Do I own the Realtors sign after closing?

When a house goes up for sale, the listing agent usually places one of their signs on the front lawn. As soon as closing is complete, I own the house. The sign is now on my property, and I didn’t give permission for it to be there. Can I keep it? Is there something in the contract to prevent his?

ADDENDUM: Before someone flames me on behalf of the poor Realtor: I’m not house shopping, I don’t plan on doing this, I’m not going to do this. I’m just curious.

If the contract you signed specified that the sign was included as part of the purchase (like a refrigerator might be), then it is your property. Otherwise, it belongs to the agent that placed it there.

If you want it that badly, negotiate. :slight_smile:

I have to question if that is the case; I would have thought the opposite was true. I’m fairly sure the contract on my house failed to specify that the shovel that was left in the shed was being transferred to me. Can the former owners come back and claim it two years later since its not mine?

I’m curious as well. What possible reason could you have for wanting the realtor sign? :smiley:

IANAL, but I believe that there is a legal distinction made between abandoned property vs. an object that someone hasn’t had the opportunity to reclaim.

Presumably, if someone leaves a mop in the closet when a house is sold, that person has had an opportunity to clean out the house of everything he wants to keep before vacating. If a mop is left behind, there’s a decent argument to be made that the person just didn’t care enough to take it, so that it is abandoned, and you may assume ownership/possession of it. If the guy came back years later and tried to claim it, you could probably tell him to shove it, because he didn’t see fit to take it when he left.
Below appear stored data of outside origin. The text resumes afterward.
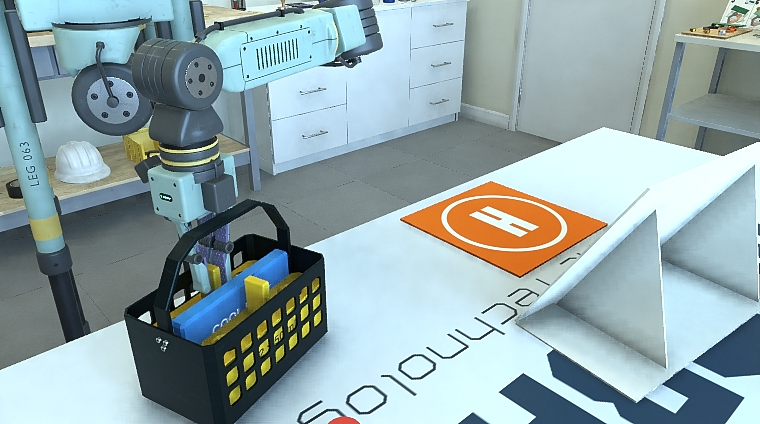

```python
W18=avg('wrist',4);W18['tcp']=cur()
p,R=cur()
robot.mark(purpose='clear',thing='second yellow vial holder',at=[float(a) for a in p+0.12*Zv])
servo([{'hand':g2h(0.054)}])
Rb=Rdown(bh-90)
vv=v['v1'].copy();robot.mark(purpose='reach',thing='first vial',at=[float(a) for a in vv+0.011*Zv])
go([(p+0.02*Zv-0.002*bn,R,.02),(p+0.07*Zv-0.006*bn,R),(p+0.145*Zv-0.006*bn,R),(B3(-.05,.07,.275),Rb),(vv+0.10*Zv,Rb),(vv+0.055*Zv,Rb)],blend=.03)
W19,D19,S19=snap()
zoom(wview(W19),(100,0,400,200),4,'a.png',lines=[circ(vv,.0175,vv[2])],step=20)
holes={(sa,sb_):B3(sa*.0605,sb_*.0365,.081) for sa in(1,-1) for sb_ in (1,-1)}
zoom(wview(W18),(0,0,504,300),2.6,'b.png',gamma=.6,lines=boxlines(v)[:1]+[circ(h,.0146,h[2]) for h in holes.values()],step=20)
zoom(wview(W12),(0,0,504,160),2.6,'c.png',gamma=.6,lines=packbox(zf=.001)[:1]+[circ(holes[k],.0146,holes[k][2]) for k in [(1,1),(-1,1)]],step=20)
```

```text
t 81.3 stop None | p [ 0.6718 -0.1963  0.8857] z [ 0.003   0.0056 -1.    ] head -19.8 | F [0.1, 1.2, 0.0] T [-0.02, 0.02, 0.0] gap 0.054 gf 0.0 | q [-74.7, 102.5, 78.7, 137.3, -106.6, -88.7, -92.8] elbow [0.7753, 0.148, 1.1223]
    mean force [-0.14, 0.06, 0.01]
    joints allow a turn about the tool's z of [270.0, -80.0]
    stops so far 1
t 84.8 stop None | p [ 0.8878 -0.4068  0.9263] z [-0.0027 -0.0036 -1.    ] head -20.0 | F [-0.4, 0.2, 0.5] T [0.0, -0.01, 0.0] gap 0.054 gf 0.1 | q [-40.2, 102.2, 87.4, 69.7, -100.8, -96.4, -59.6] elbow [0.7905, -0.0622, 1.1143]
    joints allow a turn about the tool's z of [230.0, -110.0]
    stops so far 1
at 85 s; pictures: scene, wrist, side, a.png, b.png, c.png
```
A sign, on the other hand, could be left temporarily on the front lawn of a house because the realtor just hasn’t had time to come by and pick it up. At least in my neighborhood, real estate agents don’t actually install and remove those signs themselves, they contract with a guy who can dig those little holes and get his hands messy with dirt. Maybe it is the fault of the contractor that he didn’t pick up the sign in time. Either way, it’s a pretty hard argument to make that a realtor must be compelled to remove his sign immediately before closing, rather than giving him a reasonable amount of time before doing so.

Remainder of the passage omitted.